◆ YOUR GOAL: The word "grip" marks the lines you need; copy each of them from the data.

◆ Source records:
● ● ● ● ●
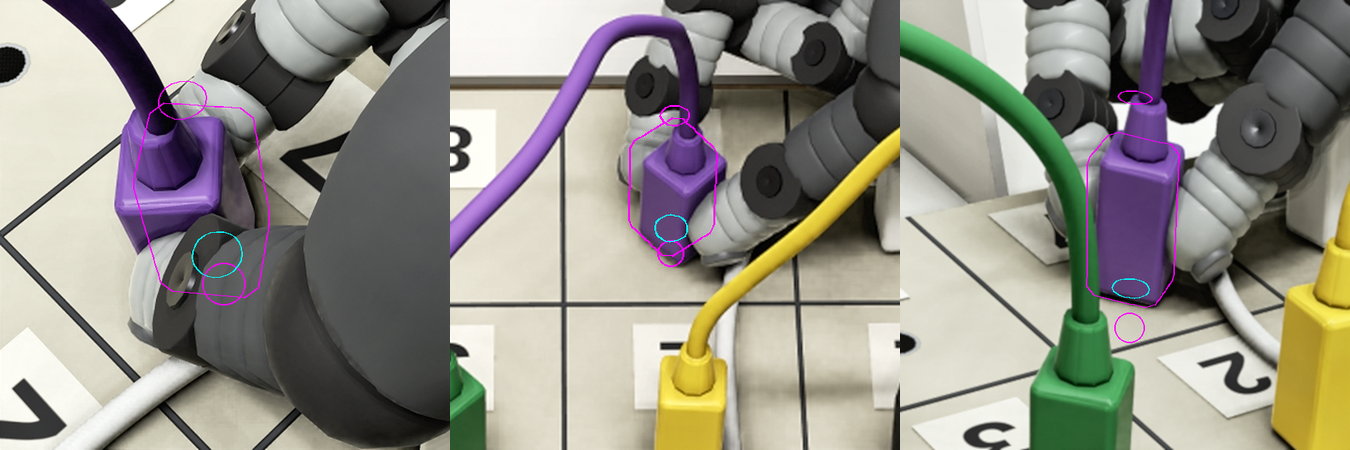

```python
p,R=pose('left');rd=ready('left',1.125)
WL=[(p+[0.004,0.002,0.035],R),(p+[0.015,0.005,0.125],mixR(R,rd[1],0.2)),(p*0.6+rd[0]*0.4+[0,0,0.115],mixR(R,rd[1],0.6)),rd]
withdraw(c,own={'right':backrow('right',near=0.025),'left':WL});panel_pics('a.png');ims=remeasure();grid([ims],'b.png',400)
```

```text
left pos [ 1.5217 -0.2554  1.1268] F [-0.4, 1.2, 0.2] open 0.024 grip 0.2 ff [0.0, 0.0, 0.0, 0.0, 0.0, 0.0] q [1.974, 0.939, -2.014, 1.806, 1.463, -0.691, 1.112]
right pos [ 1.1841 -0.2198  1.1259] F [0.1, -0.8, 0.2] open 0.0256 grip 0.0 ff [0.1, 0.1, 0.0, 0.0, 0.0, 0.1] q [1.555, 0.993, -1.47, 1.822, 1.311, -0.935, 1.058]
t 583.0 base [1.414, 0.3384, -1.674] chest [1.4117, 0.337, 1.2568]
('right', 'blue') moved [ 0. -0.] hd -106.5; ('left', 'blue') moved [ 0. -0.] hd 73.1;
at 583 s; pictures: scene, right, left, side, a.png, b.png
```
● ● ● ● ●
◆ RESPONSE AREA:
left pos [ 1.5217 -0.2554  1.1268] F [-0.4, 1.2, 0.2] open 0.024 grip 0.2 ff [0.0, 0.0, 0.0, 0.0, 0.0, 0.0] q [1.974, 0.939, -2.014, 1.806, 1.463, -0.691, 1.112]
right pos [ 1.1841 -0.2198  1.1259] F [0.1, -0.8, 0.2] open 0.0256 grip 0.0 ff [0.1, 0.1, 0.0, 0.0, 0.0, 0.1] q [1.555, 0.993, -1.47, 1.822, 1.311, -0.935, 1.058]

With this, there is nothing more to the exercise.